カーゴニュース 2024年11月14日 第5292号
蓄積されたデータを開発に活かせるのが〝強み〟
――ユーザーの数が増えると、それだけ新しい機能や新しいソリューションへの要望が増えていくと思いますが、対応するための開発現場の体制はどうなっていますか。
佐々木 当社には現在は約160人の社員が在籍しており、このうち40人以上のメンバーがエンジニアとして在籍しています。「物流×デジタル」の領域でこれだけ人材リソースを割いている会社はあまりないのではないでしょうか。大手のシステム会社でも、物流システムの開発はあくまで部門のひとつであり、さらに別の開発会社へ委託するというケースが多いのが現状です。
当社では2週間に1回、システムの機能追加やアップデートを行っており、全く新しい機能の追加や使い勝手の部分で細かな修正を高い頻度で加えるなど、ユーザーからの声は随時吸い上げて機能更新に反映しています。営業サイドなどがユーザーのニーズを吸い上げ、エンジニアに伝えて開発を進めるというサイクルを確立することで、スピード感のある開発体制を構築しています。
また、当社のソリューションはクラウド上で物流データを蓄積できることを前提に作られていますから、より多くの事業者がアプリを利用するほど、幅広い情報を収集できるため、ユーザーがどのような機能を求めているかの解像度が鮮明になっていきます。そうした仕組みは他の企業にはあまりなく、当社ならではの〝強み〟となっています。ユーザーからいたいだ利用料を開発に再投資することで、さらに仕組みが強化され、より情報を収集しやすくなるという体制が構築されており、開発力で他社と差別化できていると考えています。
――情報の収集力と開発の柔軟性がサービスの強化につながっているのですね。今後のさらなるサービスの普及に向けた戦略などはありますか。
佐々木 事業者の中には、デジタル化に関してROI(投資収益率)面で懸念を抱く会社も多く、さらなるサービスの普及にはその認識をいかに変えることができるかが求められています。
従来の物流領域におけるシステム投資の考え方は、システム導入によってどれだけ人員を削減できるのかがメインとなっていました。
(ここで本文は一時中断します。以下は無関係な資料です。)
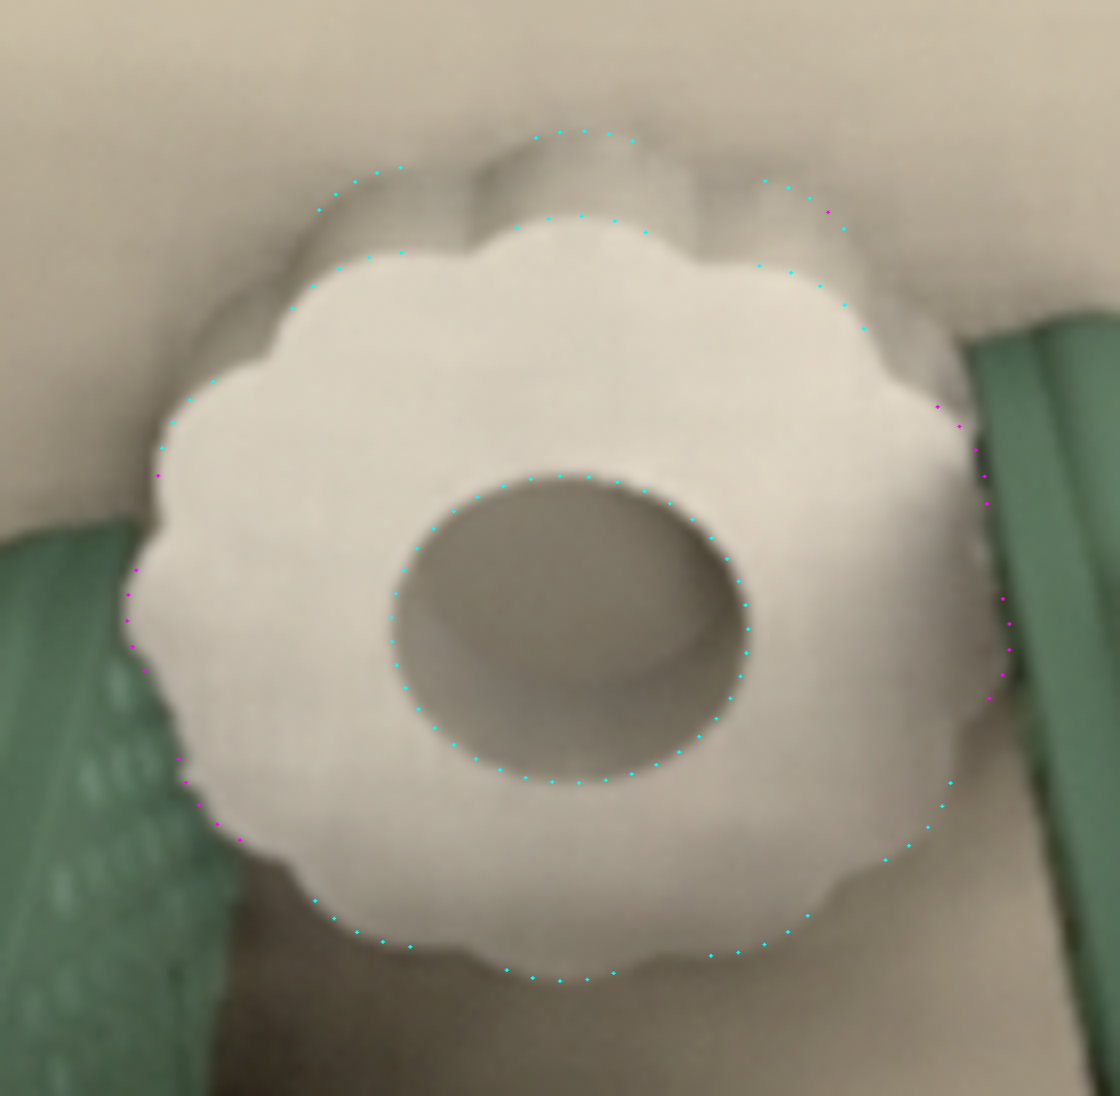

しかし現在は、おもに法令遵守を目的としており、デジタル化によってサステナブルな物流を実現することが求められているため、人員削減自体はそれほど重要な要素ではなくなっています。まずはデジタル化への投資に対する考え方自体を変えていただく必要があり、そのためにセミナーの開催といった活動に注力しています。
デジタル化への投資をためらっているのは、中小企業に限ったことではありません。大企業の中にも、デジタル化による効率化の余地がある部分に対して、人の手でやればお金がかからない、といった考え方が根深く残っています。連絡手段が電話からメールに変わったように、生産性を考えればいつかどこかで必ずデジタル化の必要が訪れます。そのとき、どれだけ人員を削減できるかではなく、一人あたりの生産性を上げる、という部分が大きなポイントとなります。大企業の意思決定層には、そのあたりの理解がまだ進んでいない状況が散見されます。